La portavoz presidencial, Karoline Leavitt, afirmó que el diálogo sigue abierto, pero dejó en claro que Washington considera que el tiempo para alcanzar un acuerdo es limitado.
Durante una rueda de prensa, Leavitt sostuvo que las negociaciones con Irán no se han interrumpido, pese a versiones que indicaban lo contrario.
Las conversaciones continúan. Son productivas”, señaló. Al mismo tiempo, reconoció que existen elementos verídicos en los reportes sobre una propuesta estadounidense con múltiples condiciones, aunque evitó confirmar detalles específicos y aseguró que parte de esa información “no es completamente precisa”.
Según trascendió, el plan impulsado por Washington incluiría exigencias vinculadas al desmantelamiento del programa nuclear iraní y la eliminación de su capacidad de misiles balísticos.
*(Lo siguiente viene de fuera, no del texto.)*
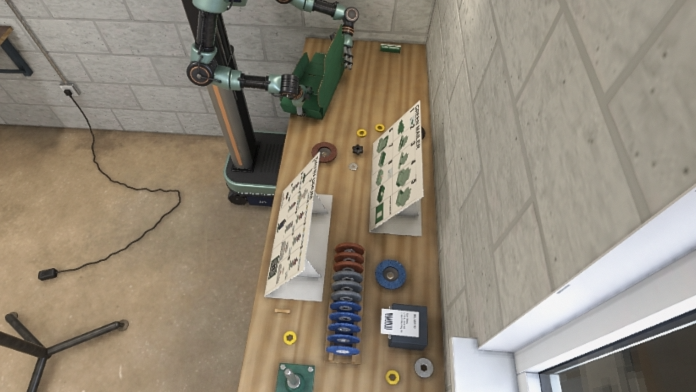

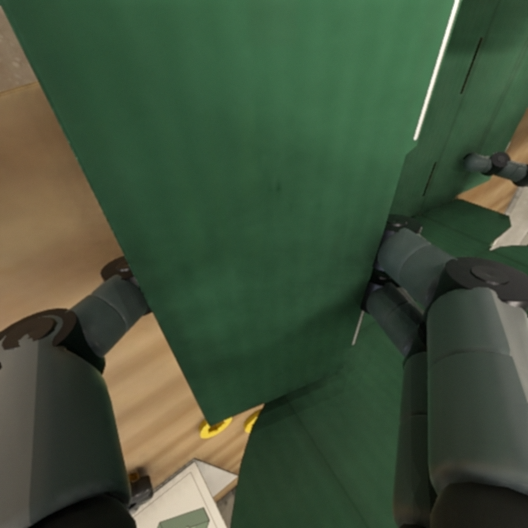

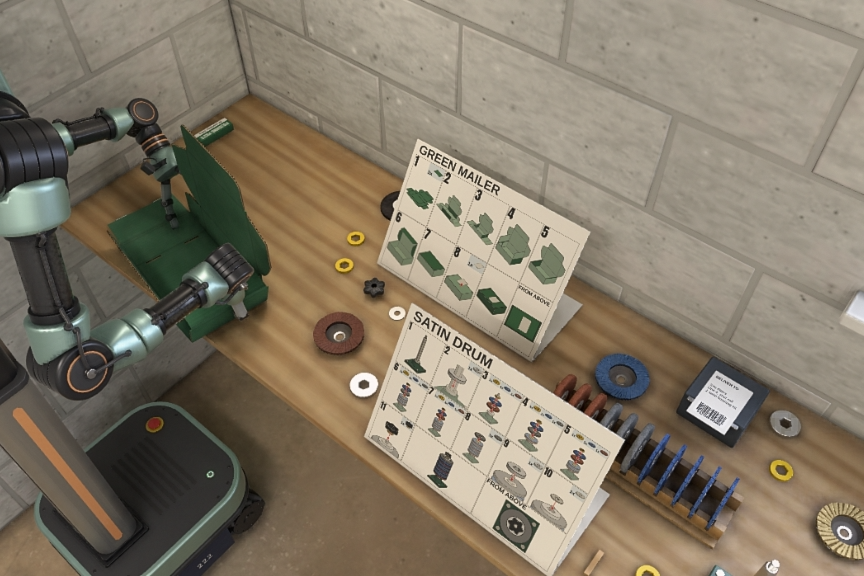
Sin embargo, la Casa Blanca evitó referirse a esos puntos, manteniendo reserva sobre el contenido de las negociaciones en curso.
En paralelo, la vocera no confirmó con quién está dialogando actualmente Estados Unidos dentro de la estructura de poder iraní, en un escenario marcado por la ausencia de figuras clave del régimen. Tampoco validó versiones sobre posibles reuniones entre altos funcionarios estadounidenses y representantes iraníes en terceros países, aunque reconoció que existen canales indirectos de contacto.
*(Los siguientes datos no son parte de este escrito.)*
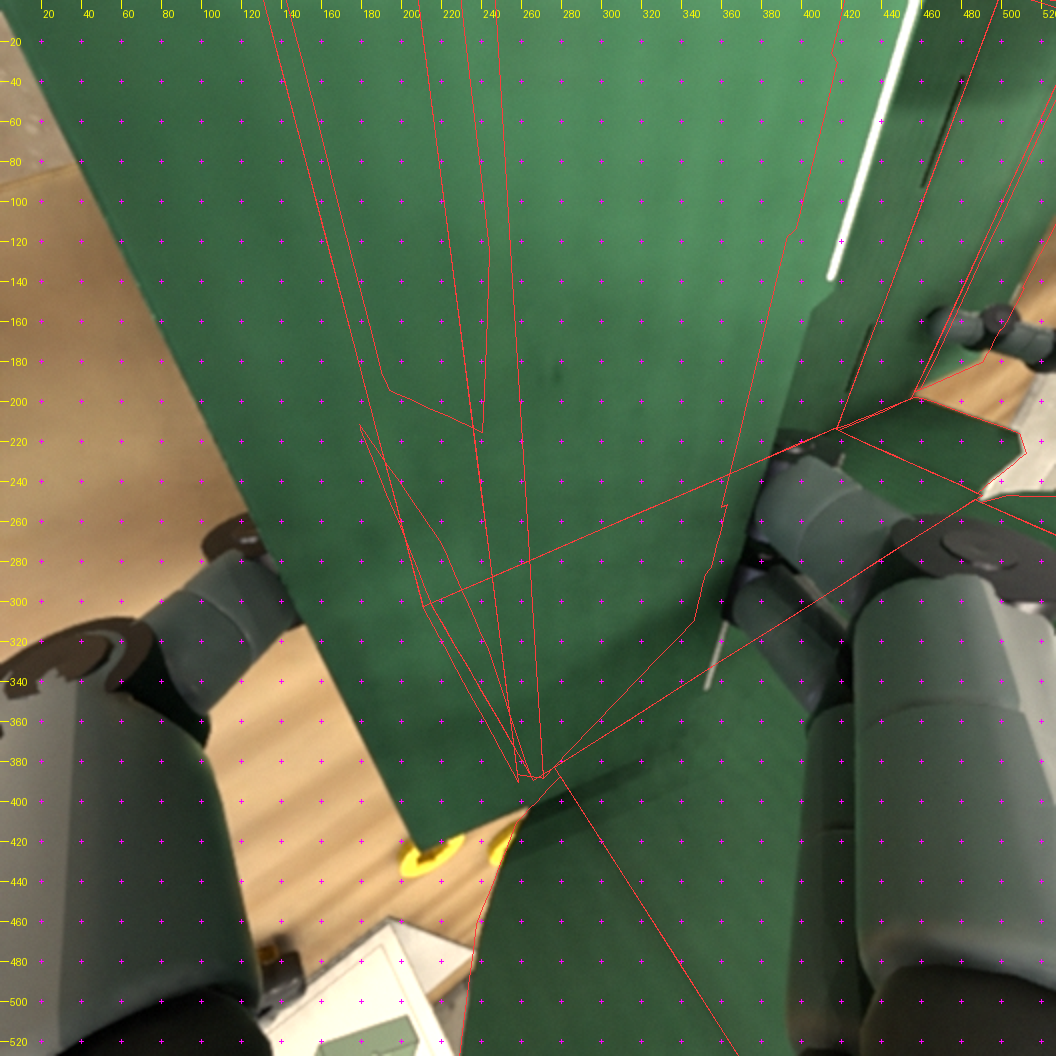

Leavitt afirmó que el gobierno estadounidense considera que Irán enfrenta una situación adversa en el plano militar y que debe reconocer ese escenario.
Si Irán no acepta la realidad del momento actual, si no entiende que ha sido derrotado militarmente y que lo seguirá siendo, el presidente Trump se asegurará de que sean golpeados más fuerte que nunca antes”, declaró.
El presidente Trump no bluffea y está preparado para desatar el infierno. Irán no debería equivocarse de nuevo”, agregó Leavitt.